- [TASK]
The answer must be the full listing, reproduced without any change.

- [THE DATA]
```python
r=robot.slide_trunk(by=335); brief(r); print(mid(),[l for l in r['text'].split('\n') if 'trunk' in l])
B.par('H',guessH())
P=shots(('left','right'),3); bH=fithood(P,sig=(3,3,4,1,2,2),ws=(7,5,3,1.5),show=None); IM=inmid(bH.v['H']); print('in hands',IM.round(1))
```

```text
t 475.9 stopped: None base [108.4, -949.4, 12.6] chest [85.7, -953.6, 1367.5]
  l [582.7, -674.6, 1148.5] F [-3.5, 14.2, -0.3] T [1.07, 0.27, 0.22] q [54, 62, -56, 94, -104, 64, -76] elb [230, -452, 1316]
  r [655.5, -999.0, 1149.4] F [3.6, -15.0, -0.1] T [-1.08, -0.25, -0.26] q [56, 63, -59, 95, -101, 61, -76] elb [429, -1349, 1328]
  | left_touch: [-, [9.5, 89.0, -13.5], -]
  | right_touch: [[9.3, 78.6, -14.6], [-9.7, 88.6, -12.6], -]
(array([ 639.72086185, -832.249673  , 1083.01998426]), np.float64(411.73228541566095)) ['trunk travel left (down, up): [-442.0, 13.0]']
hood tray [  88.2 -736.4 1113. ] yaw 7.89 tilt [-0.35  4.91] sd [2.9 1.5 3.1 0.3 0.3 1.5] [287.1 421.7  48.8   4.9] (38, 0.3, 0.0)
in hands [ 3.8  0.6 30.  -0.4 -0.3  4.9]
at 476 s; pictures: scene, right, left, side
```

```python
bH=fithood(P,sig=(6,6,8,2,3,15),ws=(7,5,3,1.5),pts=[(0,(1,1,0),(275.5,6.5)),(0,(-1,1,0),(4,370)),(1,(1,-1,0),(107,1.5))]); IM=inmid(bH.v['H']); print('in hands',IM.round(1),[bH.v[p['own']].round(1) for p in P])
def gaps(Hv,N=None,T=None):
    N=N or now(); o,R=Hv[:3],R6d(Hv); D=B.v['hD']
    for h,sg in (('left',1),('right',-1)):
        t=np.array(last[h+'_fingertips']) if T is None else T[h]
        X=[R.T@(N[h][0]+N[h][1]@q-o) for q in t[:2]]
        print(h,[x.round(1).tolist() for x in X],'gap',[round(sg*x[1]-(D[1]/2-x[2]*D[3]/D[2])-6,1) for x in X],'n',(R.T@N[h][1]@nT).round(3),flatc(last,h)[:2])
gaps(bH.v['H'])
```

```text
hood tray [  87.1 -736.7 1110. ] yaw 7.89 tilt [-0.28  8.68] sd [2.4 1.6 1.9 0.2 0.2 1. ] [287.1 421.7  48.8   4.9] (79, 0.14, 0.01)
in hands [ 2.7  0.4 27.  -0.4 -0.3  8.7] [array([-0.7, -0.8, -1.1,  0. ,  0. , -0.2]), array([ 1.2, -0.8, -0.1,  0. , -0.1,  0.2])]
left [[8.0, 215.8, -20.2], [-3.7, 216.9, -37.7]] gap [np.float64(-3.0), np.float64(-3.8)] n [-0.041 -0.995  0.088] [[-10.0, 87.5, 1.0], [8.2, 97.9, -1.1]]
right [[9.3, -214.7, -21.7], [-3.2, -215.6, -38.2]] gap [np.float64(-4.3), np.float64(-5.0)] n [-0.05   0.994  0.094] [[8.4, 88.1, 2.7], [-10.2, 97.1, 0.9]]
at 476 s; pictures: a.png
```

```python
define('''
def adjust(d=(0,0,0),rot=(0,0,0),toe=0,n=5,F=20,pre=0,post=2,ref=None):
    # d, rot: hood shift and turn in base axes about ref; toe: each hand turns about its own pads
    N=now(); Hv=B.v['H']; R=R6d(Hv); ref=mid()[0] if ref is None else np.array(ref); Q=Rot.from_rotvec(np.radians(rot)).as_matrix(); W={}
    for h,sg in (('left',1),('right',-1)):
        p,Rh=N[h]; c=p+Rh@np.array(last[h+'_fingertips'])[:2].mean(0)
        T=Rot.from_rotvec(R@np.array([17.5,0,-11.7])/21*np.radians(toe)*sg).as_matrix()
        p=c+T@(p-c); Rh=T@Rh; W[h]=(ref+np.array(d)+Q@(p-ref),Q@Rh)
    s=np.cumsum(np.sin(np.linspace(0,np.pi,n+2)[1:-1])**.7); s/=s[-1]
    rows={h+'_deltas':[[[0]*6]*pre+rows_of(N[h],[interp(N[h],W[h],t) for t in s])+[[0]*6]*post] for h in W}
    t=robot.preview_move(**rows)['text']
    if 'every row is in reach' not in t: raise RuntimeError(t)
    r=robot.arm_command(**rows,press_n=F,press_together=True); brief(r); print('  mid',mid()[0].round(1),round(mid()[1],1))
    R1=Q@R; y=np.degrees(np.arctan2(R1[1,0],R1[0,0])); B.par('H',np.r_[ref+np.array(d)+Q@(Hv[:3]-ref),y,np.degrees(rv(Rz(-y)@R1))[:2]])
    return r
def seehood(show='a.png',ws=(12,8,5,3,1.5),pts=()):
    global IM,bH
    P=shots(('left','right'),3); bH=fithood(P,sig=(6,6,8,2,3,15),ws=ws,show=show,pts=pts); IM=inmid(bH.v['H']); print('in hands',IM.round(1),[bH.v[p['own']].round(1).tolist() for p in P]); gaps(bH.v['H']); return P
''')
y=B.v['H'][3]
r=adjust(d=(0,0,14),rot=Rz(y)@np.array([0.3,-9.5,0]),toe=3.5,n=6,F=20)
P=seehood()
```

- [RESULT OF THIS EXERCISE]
```python
r=robot.slide_trunk(by=335); brief(r); print(mid(),[l for l in r['text'].split('\n') if 'trunk' in l])
B.par('H',guessH())
P=shots(('left','right'),3); bH=fithood(P,sig=(3,3,4,1,2,2),ws=(7,5,3,1.5),show=None); IM=inmid(bH.v['H']); print('in hands',IM.round(1))
```

```text
t 475.9 stopped: None base [108.4, -949.4, 12.6] chest [85.7, -953.6, 1367.5]
  l [582.7, -674.6, 1148.5] F [-3.5, 14.2, -0.3] T [1.07, 0.27, 0.22] q [54, 62, -56, 94, -104, 64, -76] elb [230, -452, 1316]
  r [655.5, -999.0, 1149.4] F [3.6, -15.0, -0.1] T [-1.08, -0.25, -0.26] q [56, 63, -59, 95, -101, 61, -76] elb [429, -1349, 1328]
  | left_touch: [-, [9.5, 89.0, -13.5], -]
  | right_touch: [[9.3, 78.6, -14.6], [-9.7, 88.6, -12.6], -]
(array([ 639.72086185, -832.249673  , 1083.01998426]), np.float64(411.73228541566095)) ['trunk travel left (down, up): [-442.0, 13.0]']
hood tray [  88.2 -736.4 1113. ] yaw 7.89 tilt [-0.35  4.91] sd [2.9 1.5 3.1 0.3 0.3 1.5] [287.1 421.7  48.8   4.9] (38, 0.3, 0.0)
in hands [ 3.8  0.6 30.  -0.4 -0.3  4.9]
at 476 s; pictures: scene, right, left, side
```

```python
bH=fithood(P,sig=(6,6,8,2,3,15),ws=(7,5,3,1.5),pts=[(0,(1,1,0),(275.5,6.5)),(0,(-1,1,0),(4,370)),(1,(1,-1,0),(107,1.5))]); IM=inmid(bH.v['H']); print('in hands',IM.round(1),[bH.v[p['own']].round(1) for p in P])
def gaps(Hv,N=None,T=None):
    N=N or now(); o,R=Hv[:3],R6d(Hv); D=B.v['hD']
    for h,sg in (('left',1),('right',-1)):
        t=np.array(last[h+'_fingertips']) if T is None else T[h]
        X=[R.T@(N[h][0]+N[h][1]@q-o) for q in t[:2]]
        print(h,[x.round(1).tolist() for x in X],'gap',[round(sg*x[1]-(D[1]/2-x[2]*D[3]/D[2])-6,1) for x in X],'n',(R.T@N[h][1]@nT).round(3),flatc(last,h)[:2])
gaps(bH.v['H'])
```

```text
hood tray [  87.1 -736.7 1110. ] yaw 7.89 tilt [-0.28  8.68] sd [2.4 1.6 1.9 0.2 0.2 1. ] [287.1 421.7  48.8   4.9] (79, 0.14, 0.01)
in hands [ 2.7  0.4 27.  -0.4 -0.3  8.7] [array([-0.7, -0.8, -1.1,  0. ,  0. , -0.2]), array([ 1.2, -0.8, -0.1,  0. , -0.1,  0.2])]
left [[8.0, 215.8, -20.2], [-3.7, 216.9, -37.7]] gap [np.float64(-3.0), np.float64(-3.8)] n [-0.041 -0.995  0.088] [[-10.0, 87.5, 1.0], [8.2, 97.9, -1.1]]
right [[9.3, -214.7, -21.7], [-3.2, -215.6, -38.2]] gap [np.float64(-4.3), np.float64(-5.0)] n [-0.05   0.994  0.094] [[8.4, 88.1, 2.7], [-10.2, 97.1, 0.9]]
at 476 s; pictures: a.png
```

```python
define('''
def adjust(d=(0,0,0),rot=(0,0,0),toe=0,n=5,F=20,pre=0,post=2,ref=None):
    # d, rot: hood shift and turn in base axes about ref; toe: each hand turns about its own pads
    N=now(); Hv=B.v['H']; R=R6d(Hv); ref=mid()[0] if ref is None else np.array(ref); Q=Rot.from_rotvec(np.radians(rot)).as_matrix(); W={}
    for h,sg in (('left',1),('right',-1)):
        p,Rh=N[h]; c=p+Rh@np.array(last[h+'_fingertips'])[:2].mean(0)
        T=Rot.from_rotvec(R@np.array([17.5,0,-11.7])/21*np.radians(toe)*sg).as_matrix()
        p=c+T@(p-c); Rh=T@Rh; W[h]=(ref+np.array(d)+Q@(p-ref),Q@Rh)
    s=np.cumsum(np.sin(np.linspace(0,np.pi,n+2)[1:-1])**.7); s/=s[-1]
    rows={h+'_deltas':[[[0]*6]*pre+rows_of(N[h],[interp(N[h],W[h],t) for t in s])+[[0]*6]*post] for h in W}
    t=robot.preview_move(**rows)['text']
    if 'every row is in reach' not in t: raise RuntimeError(t)
    r=robot.arm_command(**rows,press_n=F,press_together=True); brief(r); print('  mid',mid()[0].round(1),round(mid()[1],1))
    R1=Q@R; y=np.degrees(np.arctan2(R1[1,0],R1[0,0])); B.par('H',np.r_[ref+np.array(d)+Q@(Hv[:3]-ref),y,np.degrees(rv(Rz(-y)@R1))[:2]])
    return r
def seehood(show='a.png',ws=(12,8,5,3,1.5),pts=()):
    global IM,bH
    P=shots(('left','right'),3); bH=fithood(P,sig=(6,6,8,2,3,15),ws=ws,show=show,pts=pts); IM=inmid(bH.v['H']); print('in hands',IM.round(1),[bH.v[p['own']].round(1).tolist() for p in P]); gaps(bH.v['H']); return P
''')
y=B.v['H'][3]
r=adjust(d=(0,0,14),rot=Rz(y)@np.array([0.3,-9.5,0]),toe=3.5,n=6,F=20)
P=seehood()
```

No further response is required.